Imagine my joy, therefore, when we climbed inside and
instantly found a little handwritten note pushed into one of the crevices
inside which simply read, “Dear Mr Tree, please come to visit me tonight.” My
story was instantly validated, and Wils was pressing his face against the bark
and urging the tree, in a stage whisper, to visit him in the night as well. He then declared that it was the “best tree in
the world.” He’s not far wrong.
Inside the magic tree
From the magic tree, we went for ice creams in Pond Square,
which oddly became the biggest draw of the day. The children bounced around,
balancing on the wrought iron fences there, and jumping from stone to stone. No
adventure playground could have been so well-equipped. I adore children who can
entertain themselves armed only with vivid imagination and the ability to
listen.
Tonight’s been about writing one of the online audio blogs I’m
going to be delivering for the London Requiem project on The Space.
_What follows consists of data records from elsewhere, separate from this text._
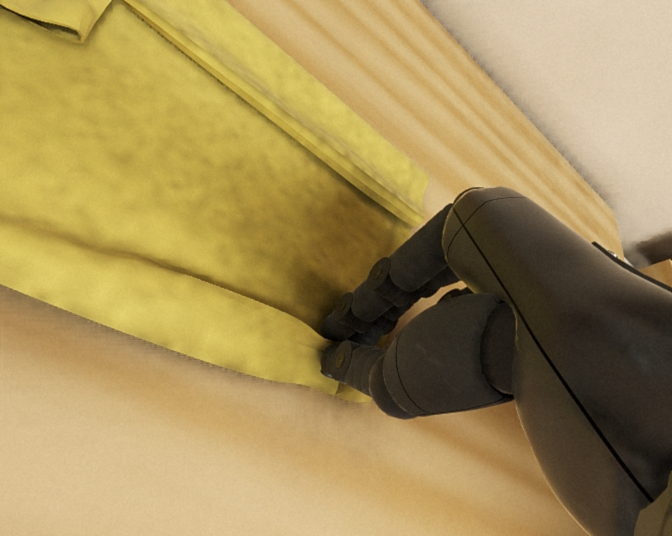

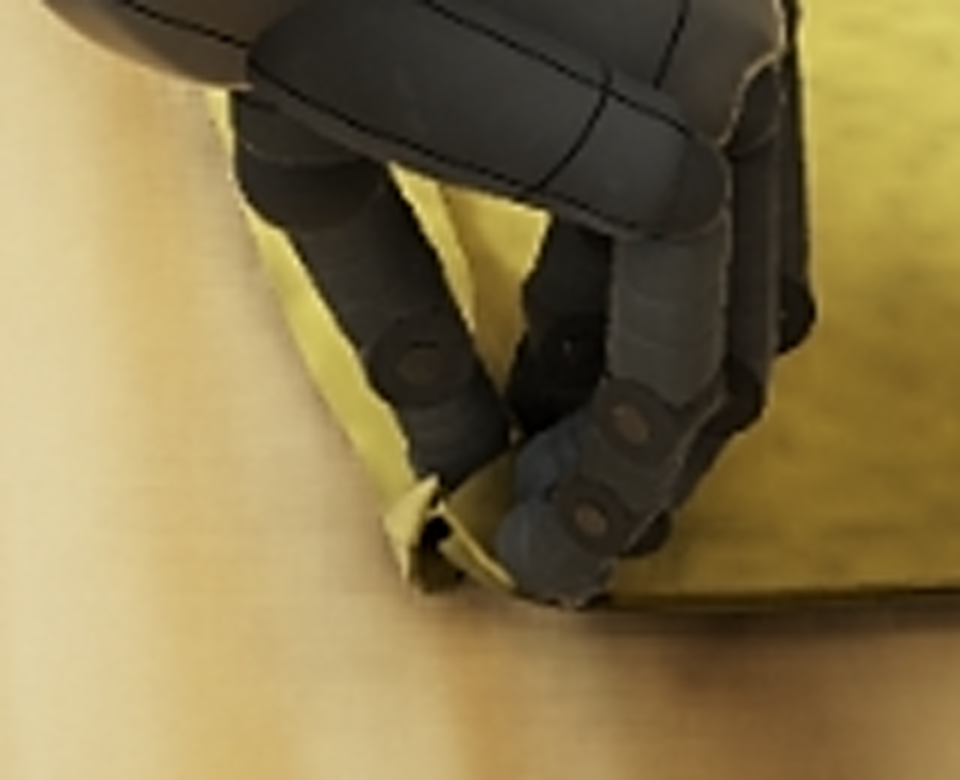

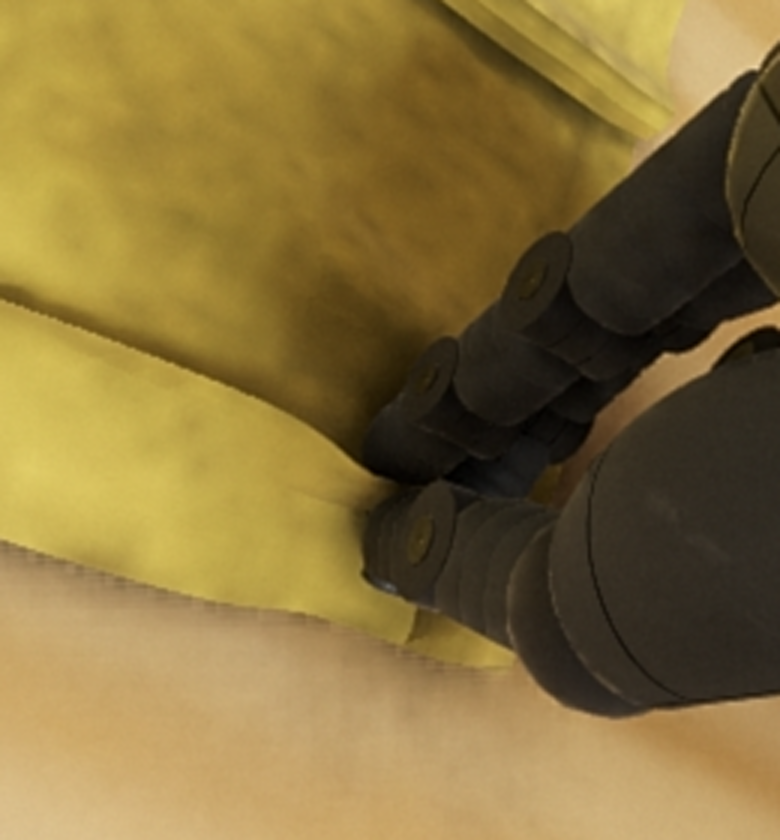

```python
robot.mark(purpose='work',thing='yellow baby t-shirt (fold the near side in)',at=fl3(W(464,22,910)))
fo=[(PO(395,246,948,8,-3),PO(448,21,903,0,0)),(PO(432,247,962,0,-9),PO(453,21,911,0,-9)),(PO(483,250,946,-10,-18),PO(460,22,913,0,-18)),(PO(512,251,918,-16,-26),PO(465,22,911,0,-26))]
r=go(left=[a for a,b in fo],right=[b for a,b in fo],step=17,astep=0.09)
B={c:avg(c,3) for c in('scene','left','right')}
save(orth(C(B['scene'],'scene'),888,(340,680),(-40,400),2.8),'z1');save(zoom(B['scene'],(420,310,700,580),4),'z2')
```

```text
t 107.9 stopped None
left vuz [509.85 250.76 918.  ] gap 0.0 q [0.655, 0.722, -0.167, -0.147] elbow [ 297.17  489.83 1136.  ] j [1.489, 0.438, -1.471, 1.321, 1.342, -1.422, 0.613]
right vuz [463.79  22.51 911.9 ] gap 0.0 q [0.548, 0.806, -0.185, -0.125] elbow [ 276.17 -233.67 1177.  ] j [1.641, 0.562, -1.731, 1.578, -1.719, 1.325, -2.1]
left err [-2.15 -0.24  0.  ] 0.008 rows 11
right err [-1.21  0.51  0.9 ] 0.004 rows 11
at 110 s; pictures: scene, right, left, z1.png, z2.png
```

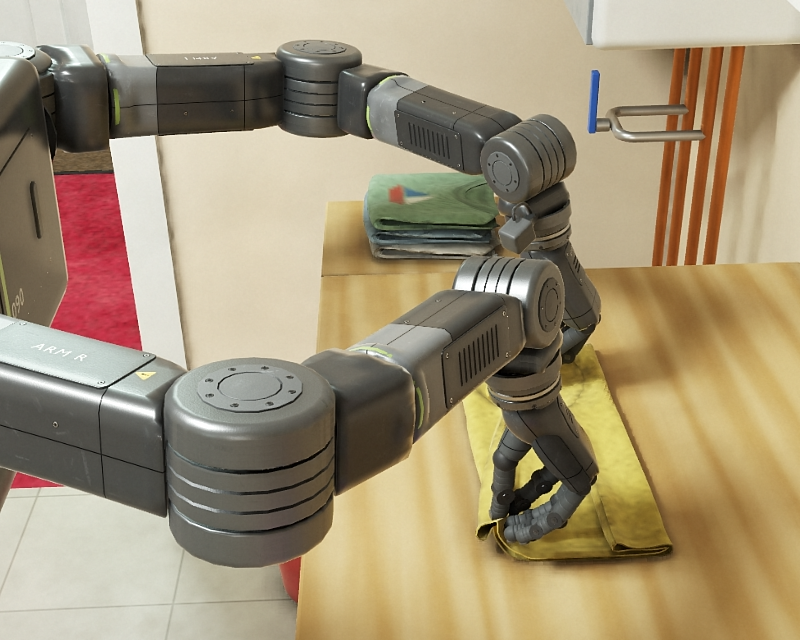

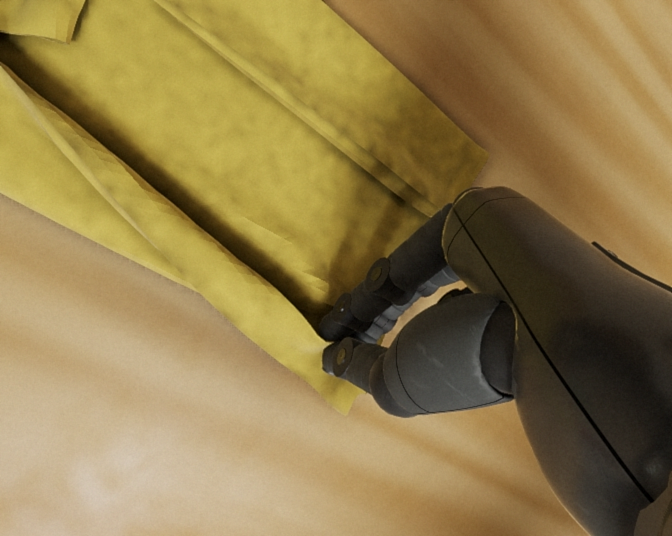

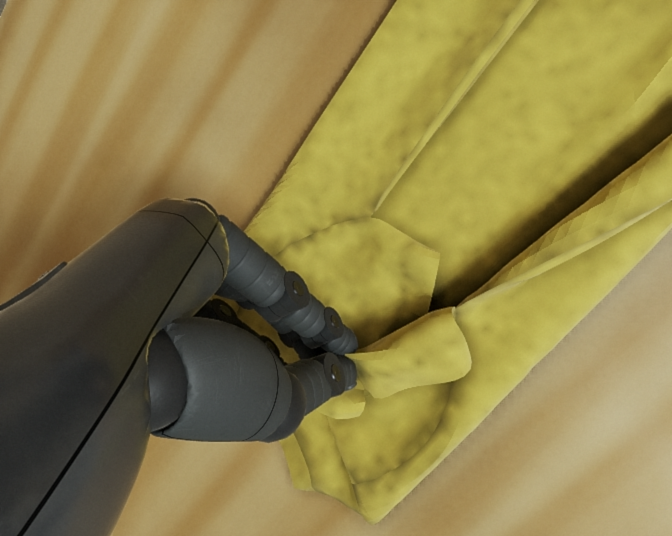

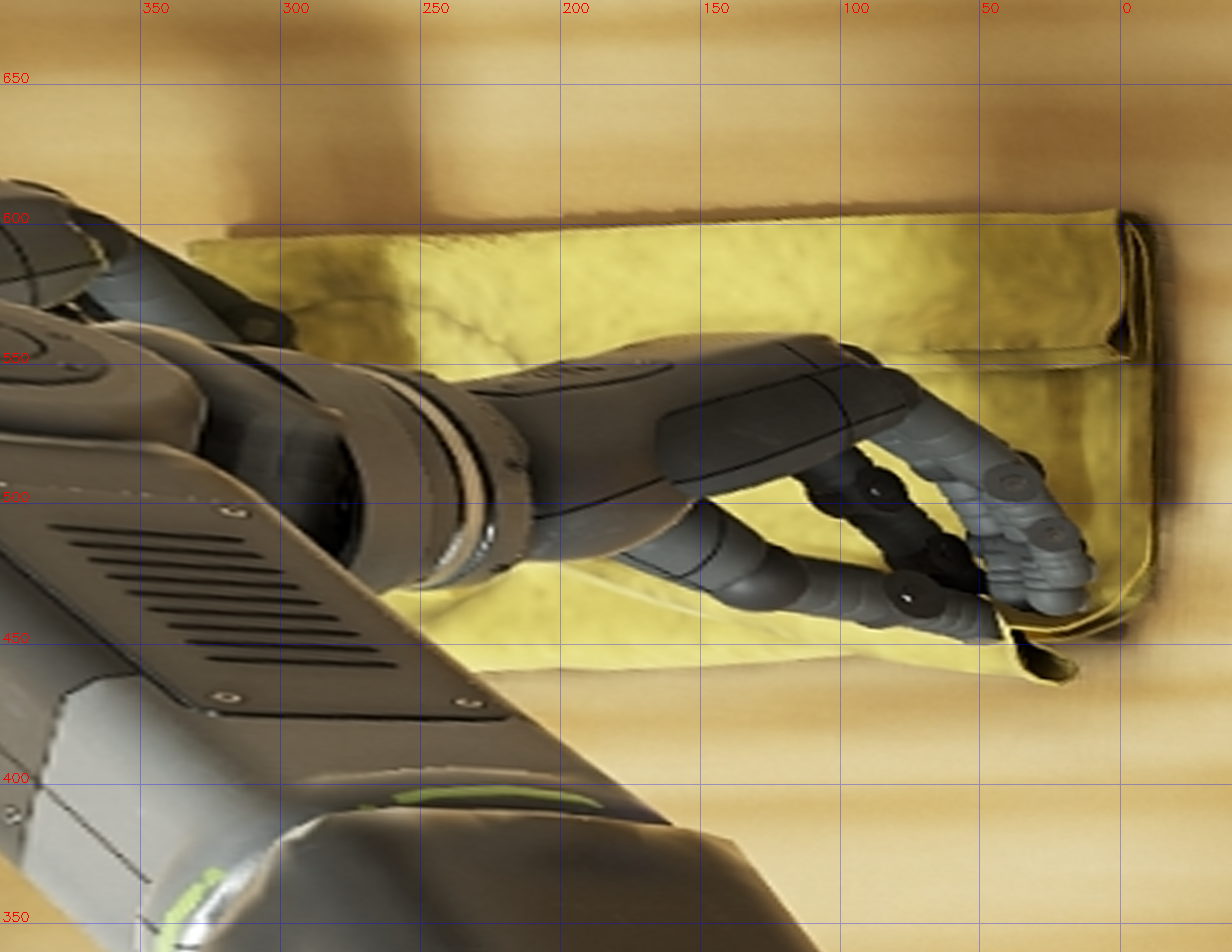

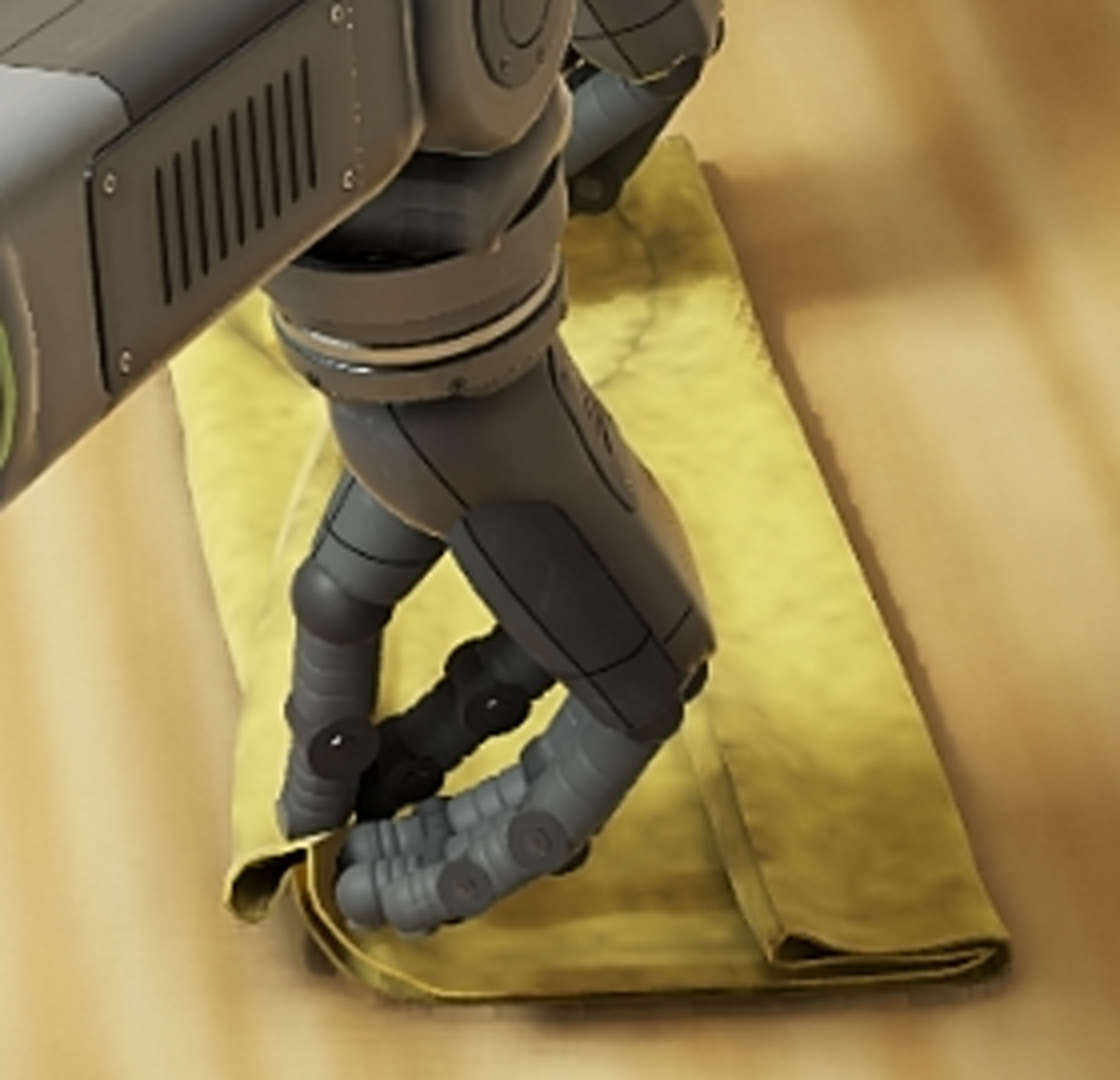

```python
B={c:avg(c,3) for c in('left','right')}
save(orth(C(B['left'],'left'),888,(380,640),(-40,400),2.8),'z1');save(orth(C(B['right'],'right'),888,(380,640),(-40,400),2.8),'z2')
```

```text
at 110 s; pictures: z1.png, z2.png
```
Because I’m
absolutely nuts, I’m going to take myself off to Highgate cemetery at midnight
to record it! The first recording I made has needed to be edited, partly
because it was a little long, but also because I kicked things off by
announcing that I wasn’t wearing any trousers! I thought listeners might be
interested to know.
350 years ago, and word across London was that Lord
Sandwich, Pepys’ patron, who’d gone to France to collect the Queen Mother, was
lost at sea in one of the terrible summer storms which had been lashing London.
Pepys refused to believe it was true, although he himself had suffered from the
effects of the terrible weather. His house, still roofless, was soaked through.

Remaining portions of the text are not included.